PROPERTY TAX

    A change in the taxation system offers another way of creating pressure for efficiency. In the current system of income taxes, whoever produces more pays more. As a result, efficient managers who produce more have to share the gains from their efficiency with the government through higher taxes. The government also absorbs (through lower taxes) a fraction of the losses of the incompetent. But this favors the inefficient. Those who waste resources in lavish and extravagant expenses or who make unsound investments are subsidized by the taxation system, which absorbs part of these expenses or losses, while efficient managers are penalized because part of their superior returns goes to the government.

    Not all taxation systems have this effect. A tax based on property (not income) tends to penalize the inefficient and reward the efficient. To see this, consider a tax of 1 percent levied on all productive assets that a person directly holds. The tax due on farmland worth $1 million would then be $10,000. Suppose a would-be author from the city who likes rustic surroundings but has little ability to farm can produce only $5,000 in net income from this land. All her farming income will be taken by the government, and she will have to find an equal amount elsewhere. If her books do not sell or she cannot lobby for farm assistance, she will have to sell her land to someone who can do a better job of farming it.

    Contrast her with a son of the soil who knows his farming and earns $100,000 from a similar piece of land. Only one-tenth of his income will be paid in taxes. More important, if he improves the productivity of his fields and increases his income to $150,000, he retains all the gains rather than only a fraction of them as under an income tax system. Moreover, he can expand by buying the city dilettante’s land. The son of the soil has less of an incentive to lobby for farm subsidies or for trade barriers against foreign products: subsidies will keep the dilettante in business, preventing him from expanding, and trade barriers will invite retaliatory barriers that will prevent him from selling his grain abroad. In this way, a property tax favors efficient producers and helps strengthen promarket forces.4

    Some readers may wonder why a free market in land will not lead to the efficient allocation of resources. In other words, why does the efficient son of the soil not buy out the incompetent writer? The problem is that the writer gets psychic nonmonetary value from the land that makes up for her incompetence at farming. This psychic income is not taxed. As a result, even if her psychic income does not make up for the lost monetary income, the son of the soil will find it hard to buy her out. Under the current tax regime, psychic income is tax exempt while anyone who produces monetary income faces the full burden of taxes. So everything else being equal, the producer of monetary income is willing to pay less for a piece of property than one who enjoys psychic income from it. Similarly, the current tax regime subsidizes the survival of incompetent businessmen who get personal value from running their firms. A change from taxes on the income generated by property to a tax on the value of property itself will avoid these inefficiencies.

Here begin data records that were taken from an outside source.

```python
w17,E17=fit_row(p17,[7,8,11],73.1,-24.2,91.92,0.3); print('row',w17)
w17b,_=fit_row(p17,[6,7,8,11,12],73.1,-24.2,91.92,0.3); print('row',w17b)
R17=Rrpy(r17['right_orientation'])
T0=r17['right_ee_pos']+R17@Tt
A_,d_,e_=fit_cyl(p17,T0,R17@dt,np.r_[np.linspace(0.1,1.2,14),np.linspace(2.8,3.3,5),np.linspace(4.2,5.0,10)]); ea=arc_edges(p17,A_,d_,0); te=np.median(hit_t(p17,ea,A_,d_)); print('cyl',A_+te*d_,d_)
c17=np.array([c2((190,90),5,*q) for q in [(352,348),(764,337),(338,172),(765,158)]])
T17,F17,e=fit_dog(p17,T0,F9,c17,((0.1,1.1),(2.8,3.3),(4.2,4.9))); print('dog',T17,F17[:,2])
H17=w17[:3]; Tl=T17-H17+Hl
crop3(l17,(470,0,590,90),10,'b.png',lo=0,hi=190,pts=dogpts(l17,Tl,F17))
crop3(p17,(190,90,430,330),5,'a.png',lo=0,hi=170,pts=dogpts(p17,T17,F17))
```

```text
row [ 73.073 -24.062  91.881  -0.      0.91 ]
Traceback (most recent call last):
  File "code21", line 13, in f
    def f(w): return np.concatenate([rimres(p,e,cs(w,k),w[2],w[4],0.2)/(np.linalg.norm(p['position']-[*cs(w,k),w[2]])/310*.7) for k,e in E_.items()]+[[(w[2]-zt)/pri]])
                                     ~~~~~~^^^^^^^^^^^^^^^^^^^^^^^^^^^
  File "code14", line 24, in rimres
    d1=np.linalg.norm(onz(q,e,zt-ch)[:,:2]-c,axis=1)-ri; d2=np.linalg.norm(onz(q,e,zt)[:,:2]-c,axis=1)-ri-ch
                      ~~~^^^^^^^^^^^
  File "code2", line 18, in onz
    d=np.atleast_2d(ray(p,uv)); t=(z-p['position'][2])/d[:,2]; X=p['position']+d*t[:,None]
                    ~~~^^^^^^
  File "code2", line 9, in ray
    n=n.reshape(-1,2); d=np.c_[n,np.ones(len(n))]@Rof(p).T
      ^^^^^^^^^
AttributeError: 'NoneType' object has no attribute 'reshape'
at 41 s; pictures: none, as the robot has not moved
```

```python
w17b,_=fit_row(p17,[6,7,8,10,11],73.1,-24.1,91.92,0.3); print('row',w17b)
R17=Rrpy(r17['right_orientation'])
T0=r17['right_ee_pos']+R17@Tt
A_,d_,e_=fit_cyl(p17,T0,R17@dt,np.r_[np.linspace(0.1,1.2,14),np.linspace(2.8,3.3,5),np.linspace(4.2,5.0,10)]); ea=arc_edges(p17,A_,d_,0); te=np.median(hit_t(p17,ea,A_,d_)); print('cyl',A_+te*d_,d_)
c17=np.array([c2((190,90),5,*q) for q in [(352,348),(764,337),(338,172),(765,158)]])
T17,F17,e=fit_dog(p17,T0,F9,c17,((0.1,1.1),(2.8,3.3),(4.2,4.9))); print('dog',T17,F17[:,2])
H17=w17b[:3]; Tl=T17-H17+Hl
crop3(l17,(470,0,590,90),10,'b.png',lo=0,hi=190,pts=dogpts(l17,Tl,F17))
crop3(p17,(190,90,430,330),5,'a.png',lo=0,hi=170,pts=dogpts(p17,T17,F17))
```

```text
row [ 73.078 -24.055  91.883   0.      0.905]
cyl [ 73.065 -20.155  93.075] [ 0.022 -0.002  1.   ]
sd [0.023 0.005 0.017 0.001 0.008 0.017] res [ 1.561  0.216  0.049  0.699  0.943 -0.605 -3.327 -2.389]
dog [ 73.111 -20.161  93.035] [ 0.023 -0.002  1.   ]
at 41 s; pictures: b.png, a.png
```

    There are, of course, issues about how such a system would be administered. For example, how would the value of property be measured? It cannot be measured as the value of assets under the current inefficient producer’s control, for that would artificially depress the value and hence the taxes she would pay. To avoid rewarding incompetence, the value should be measured as a notional market value under average alternative management. There are ways of making these values quite precise. We do not see the problems in administering a system based on property taxes as significantly greater than the complexities of administering one based on income taxes.

    Traditionally, the argument against a property tax has been that it discourages investment. Under certain assumptions about the timing of the tax, this is true: for a given level of tax revenues, a property tax reduces the incentive to invest more than does an income tax. This should be set off, however, against the benefits of a property tax system in allocating ownership to more efficient hands, which contributes both to the general well-being of society and to the stability of the free market system. Thus, it makes sense to shift at least some of the tax burden from income to property.